Henrion also remembers several events, some of them quite vividly, which took place while traveling across the country. In early March, during the opening seminar at Princeton University, he learned of MLK’s assassination through one of EF’s Program Officers who announced the news to the group. On another occasion, a large fire broke out in the Pentagon and destroyed parts of their computer network. Henrion, who happened to be in Washington, DC at the time, was requested to provide his expertise and guidance in salvaging the computers. He thinks that he may have been the only Frenchman to ever have worked inside the Pentagon!
In another incident, a serious flaw was detected in NASA’s computer system at the Space Center in Houston. Claude, who happened to be in the city at the time, was called in to assess and to assist with his expertise. And while staying in a small hotel in Los Angeles in early June, he could see the Ambassador Hotel from his hotel window the very hotel where Bobby Kennedy was shot on June 5.
Henrion mentions in his report that “one of the most attractive aspects of the fellowship is that you are given time to think through a lot of issues that you normally never have to deal with. This, of course, helps you to find out who you are.” He mentions that the impact of the Eisenhower Fellowships has been profound for him “it has been a lifelong commitment and has helped to shape my own personality.”
After the fellowship program in the U.S., Henrion returned to France and resumed a long and successful career, which included positions as board director in charge of major operating responsibilities with Massey-Ferguson UK (London, Coventry, Manchester, Kilmarnock), as well as president and chief operating officer, and eventually chairman and chief executive officer with LaFarge Materials, where he spent the last 15 years of his 43-year career. Henrion is now retired, but retains several positions, including president of the British Institute of Directors (French Chapter), president of the Institute of Strategic Redeployment, director and partner of X-PM Consultants, and honorary chairman of LaFarge Materials.

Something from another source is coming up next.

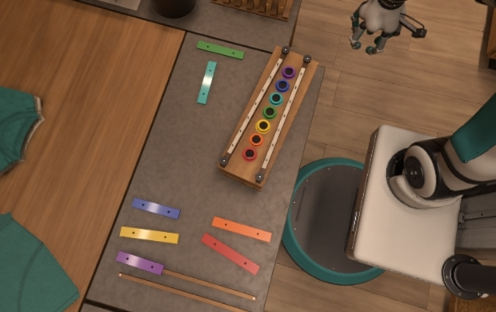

Henrion has participated in most of the international and many of the regional EF conferences, including one that celebrated the 75th birthday of President Suleyman Demirel, ’54, Turkey. He considers many Eisenhower Fellows and trustees as some of his closest friends, such as Alfonso Vegara, ’87, Spain; Sumio Takishi, ’95, Japan; and Abdel Aziz El-Aguizy, ’88, Egypt, as well as Jim Hovey, Dick Peterson, and Nezir Kirdar, ’57, Turkey and Iraq. He has chaired the French EF Nominating Committee, been a member of the International Advisory Committee for 12 years and will remain active in the network.
As a boy, he dreamt of becoming a musical conductor and concert pianist. His passion for music became quite apparent at the EF Conference in Sydney, Australia when he sang and played “Carmen” on the piano, and also at the Eisenhower Fellowships 50th Anniversary Conference in Philadelphia in 2003 when he sang and played (several times!) an unforgettable rendition of “Happy Birthday.”
As soon as his health permits, he will resume his passion for travel, whether it would be bicycling along the Nile River or hiking up Popocatepetl in Mexico, or on a pilgrimage to Santiago de Compostela in Spain. He divides his time between Paris and the Cote d’Azur and loves to dote on his 15 grandchildren, all of whom make him very proud. He calls himself a “professional grandfather!”
He noted in his final report, “At the end of this report (and at the end of this fellowship) I want to tell you again how happy and proud I was to receive this exceptional ‘gift’… to be an Eisenhower Fellow really means what it means to me: an experience I will never forget.”